The peso has surged 9.3 percent to 12.7549 per dollar, erasing most of last year’s 11.4 percent slide and topping gains in all other major currencies. The rally, which has helped drive returns of 12.4 percent on benchmark bonds in dollar terms, marks the peso’s best quarter since the country reset the currency in 1993 after years of inflation over 10 percent. The Mexican bond returns compare with the average 4.5 percent gain in emerging-market local debt this year, according to Bank of America.

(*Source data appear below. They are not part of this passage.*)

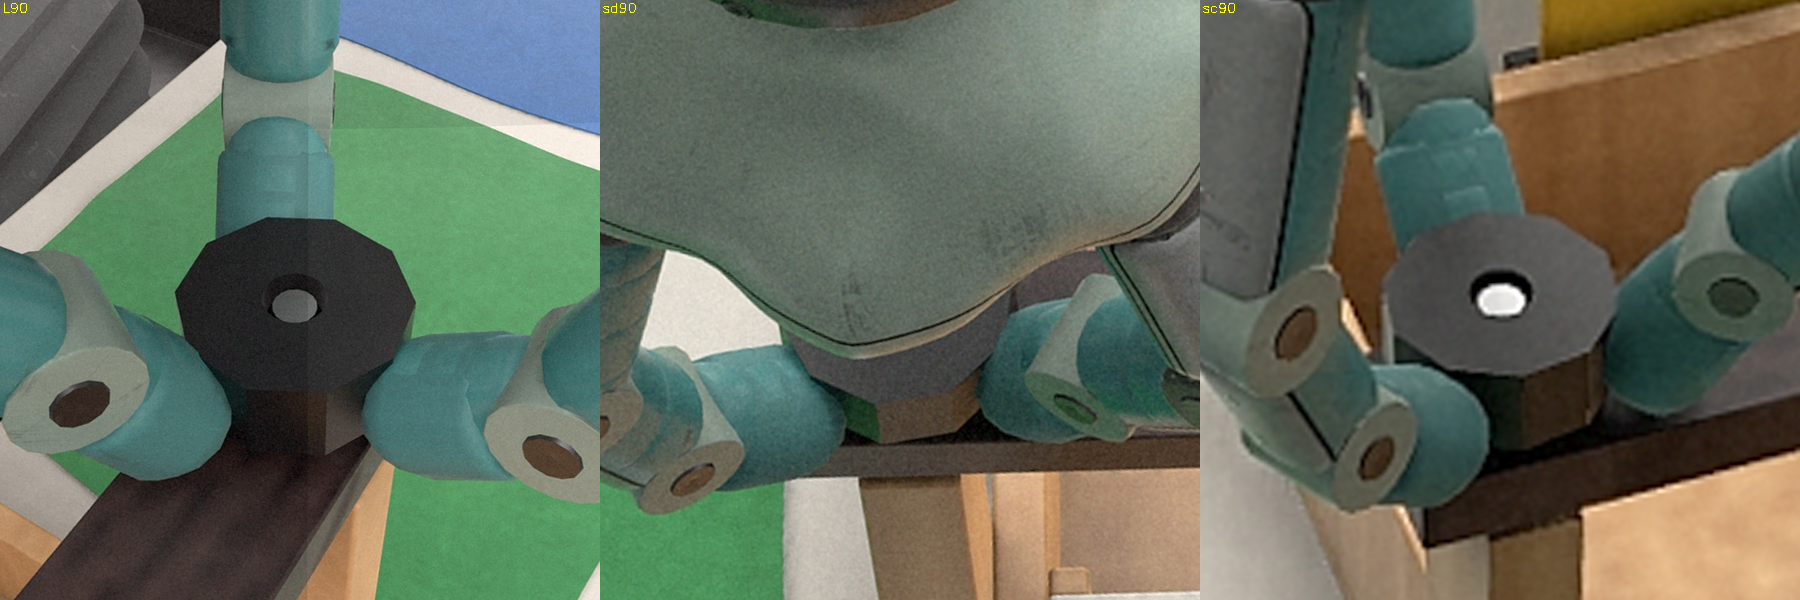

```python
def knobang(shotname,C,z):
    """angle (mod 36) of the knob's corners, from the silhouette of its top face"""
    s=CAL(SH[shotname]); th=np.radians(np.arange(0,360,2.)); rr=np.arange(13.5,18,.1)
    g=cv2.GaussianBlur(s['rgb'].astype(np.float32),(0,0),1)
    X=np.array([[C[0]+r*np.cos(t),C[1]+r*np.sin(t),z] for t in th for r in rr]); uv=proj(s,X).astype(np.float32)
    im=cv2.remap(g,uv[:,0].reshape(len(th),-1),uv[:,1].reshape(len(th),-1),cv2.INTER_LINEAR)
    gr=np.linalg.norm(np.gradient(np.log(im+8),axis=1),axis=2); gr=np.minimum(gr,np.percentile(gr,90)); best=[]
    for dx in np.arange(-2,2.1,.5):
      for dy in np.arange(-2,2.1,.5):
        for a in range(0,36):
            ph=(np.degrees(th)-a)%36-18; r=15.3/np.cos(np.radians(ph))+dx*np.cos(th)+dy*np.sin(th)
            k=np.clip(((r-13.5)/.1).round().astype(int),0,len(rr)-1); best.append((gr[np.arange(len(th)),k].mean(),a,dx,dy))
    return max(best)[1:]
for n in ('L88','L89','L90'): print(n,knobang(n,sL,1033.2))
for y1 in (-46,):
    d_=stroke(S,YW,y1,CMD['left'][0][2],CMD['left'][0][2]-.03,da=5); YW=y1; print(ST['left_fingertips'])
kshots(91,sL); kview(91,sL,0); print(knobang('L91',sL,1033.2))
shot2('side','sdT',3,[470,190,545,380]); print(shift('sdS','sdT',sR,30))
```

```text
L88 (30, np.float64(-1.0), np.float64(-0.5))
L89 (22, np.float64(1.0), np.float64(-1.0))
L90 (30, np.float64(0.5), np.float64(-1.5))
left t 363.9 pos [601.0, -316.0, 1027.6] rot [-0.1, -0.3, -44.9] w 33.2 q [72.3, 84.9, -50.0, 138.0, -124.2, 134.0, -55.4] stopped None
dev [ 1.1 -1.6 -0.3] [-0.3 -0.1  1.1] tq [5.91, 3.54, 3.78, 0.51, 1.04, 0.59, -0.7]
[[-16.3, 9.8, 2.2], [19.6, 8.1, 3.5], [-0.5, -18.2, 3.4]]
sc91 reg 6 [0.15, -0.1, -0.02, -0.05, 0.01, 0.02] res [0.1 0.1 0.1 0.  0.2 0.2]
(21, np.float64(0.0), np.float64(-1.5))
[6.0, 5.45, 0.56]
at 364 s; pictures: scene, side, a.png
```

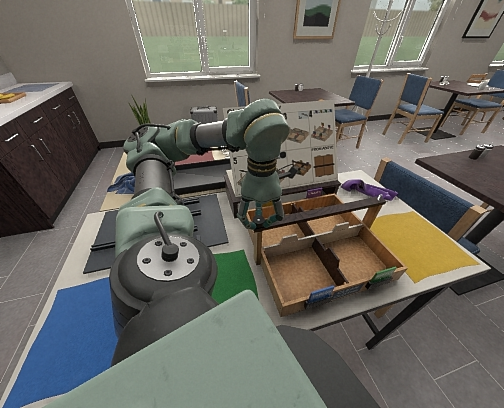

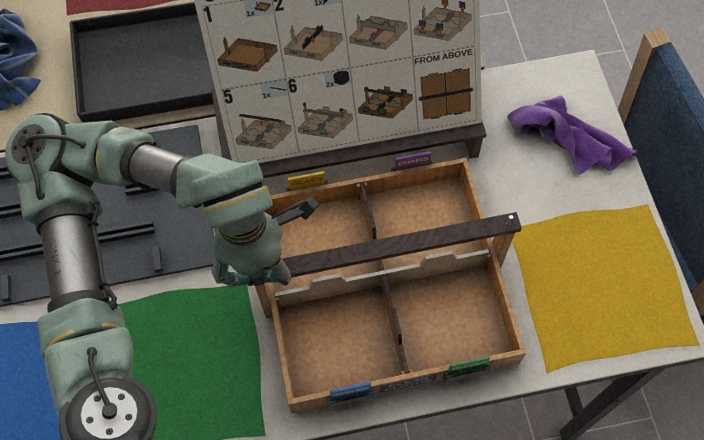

Mexico is benefiting from the acceleration in the U.S. economy, the buyer of 80 percent of its exports, after the U.S. mortgage lending crisis and sluggish growth drove the peso down 22 percent from 2008 to 2011, making it the worst-performing major currency. U.S. consumer confidence rose to a one-year high in March while jobless claims fell to the lowest since February 2008, helping fuel demand for Mexican goods that lifted its exports to a record in the first two months of the year.

“The fact that the Mexican economy is very tightly tied to the U.S., and the U.S. has surprised to the upside and many economists are ratcheting up their views for U.S. growth is clearly a positive for the perception of the peso,” David Bessey, who helps manage about $16 billion of emerging-market debt at Prudential Financial, said by phone from Newark, N.J.

The expansion in the world’s biggest economy will quicken to 2.2 percent this year from 1.7 percent in 2011, according to the median estimate of 72 analysts surveyed by Bloomberg. Mexico’s economy, the second biggest in Latin America after Brazil’s, may grow as much as 4 percent after expanding 3.9 percent in 2011, Banco de Mexico Governor Agustín Carstens said last week.

Yields on Mexico’s peso bonds due in 2021 have declined 26 basis points, or 0.26 percentage point, this year to 6.25 percent as investors anticipate inflation will remain in check even as growth picks up. Yields on similar maturity Brazilian debt have dropped 18 basis points in 2012 to 11.14 percent. The peso rally is luring foreigners to Mexican assets. International investors held 44 percent of local fixed-rate bonds as of March 16, up from 31 percent a year earlier, according to data compiled by the central bank.

The gains are a reversal of a sell-off in the second half of last year that prompted Mexico to start offering $400 million of foreign reserves daily to meet demand for dollars.

The peso tumbled 16 percent in the July-through-September period, its biggest quarterly plunge since 2008.